This multiple panel arrangement of oxygen transport membrane tubes
and reactor tubes improves the surface area ratio, view factor and
radiative heat transfer efficiency between the different tubes.
[0031] In a preferred embodiment, the reactor tubes are catalyst
containing reformer reactor tubes configured to produce a synthesis
gas product stream from a feed stream of natural gas and steam in
the presence of the radiant heat from the oxygen transport membrane
tubes. In an alternate embodiment, the reactor tubes are simply
heating tubes configured to produce a heated product stream such as
heated synthesis gas or steam from the radiant heat from the oxygen
transport membrane tubes.
[0032] To effectively operate the oxygen transport membrane
assembly, sufficient thermal coupling or heat transfer between the
heat-releasing ceramic oxygen transport membrane tubes and the
heat-absorbing reactor tubes is required. In the illustrated
embodiments, the heat transfer between the ceramic oxygen transport
membrane tubes and the adjacent reactor tubes is predominantly
through the radiation mode of heat transfer whereby surface area,
surface view factor, surface emissivity, and non-linear temperature
difference between the tubes are critical elements to the thermal
coupling. Surface emissivity and temperatures are generally
dictated by tube material as well as the reaction requirements. The
surface area and radiation view factor are generally dictated by
tube arrangement or configuration of the tubes within each oxygen
transport membrane assembly.
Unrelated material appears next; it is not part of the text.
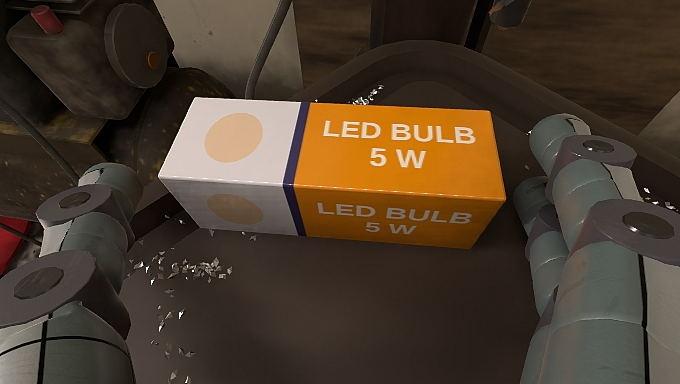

To enhance the surface emissivity of
the tubes, it has been found that certain high emissivity coatings
may be applied to certain portions of the tube surfaces
[0033] In a preferred embodiment of the present coating or overlay
system for an oxygen transport membrane assembly, one or more
coating underlayers comprising a bonding layer, a diffusion barrier
layer, and/or an oxidation resistant layer is deposited on the
surface of the metal component, such as the illustrated central
reformer tube. These underlayers are followed by a high emissivity
layer or surface treatment optionally deposited on the underlayers,
where a high emissivity of the component is required, as is the
case of the reactor tubes (i.e. gas heating tubes or reformer
tubes) used in selected oxygen transport membrane based systems,
such as synthesis gas reactors, gas heating reactors and/or
advanced power cycle systems.
[0034] In the illustrated embodiments of the oxygen transport
membrane assembly, the reactor tubes are preferably formed of a
chromium-containing metal, for instance, stainless steel or a
nickel-based superalloy. In such cases, the present multifunctional
coating or overlay system is applied to the exterior surfaces of
the reactor tubes and serves as a diffusion barrier layer to
prevent chromia migration and subsequent volatilization and also
provides high emissivity. The importance of the diffusion barrier
layer is to prevent volatilized chromia species from reacting with
oxygen transport membrane tubes and degrade the performance thereof
through cathode deactivation. Such a chromia diffusion barrier is
also useful and can be applied to other metal components in the
oxygen transport membrane assembly such as the manifolds, frame,
valves or connectors.
[0035] In one embodiment, the diffusion barrier coating or surface
treatment comprises a dense aluminum-oxide layer or spinel such as
(Mn.sub.0.5Co.sub.0.5).sub.3O.sub.4 that provides both oxidation
resistance and a chromia diffusion barrier at the surface of the
metal component. Coating the metal component with a high aluminum
content alloy material, preferably having more than about 3 percent
aluminum, forms an aluminum oxide layer when the coated component
is exposed to a high-temperature atmosphere containing oxygen. For
example, a nickel-aluminide (Ni.sub.3Al) layer applied in a gas
phase diffusion process creates a uniform, dense, and metallically
bonded layer on the surface of the metal component. When exposed to
an oxidizing atmosphere at high temperature, a protective layer of
aluminum oxide forms on the surface of the metal component creating
the chromia diffusion barrier.
[0036] An effective chromium species diffusion barrier layer has
been identified as GP-275 supplied by Hitemco of Old Bethpage N.Y.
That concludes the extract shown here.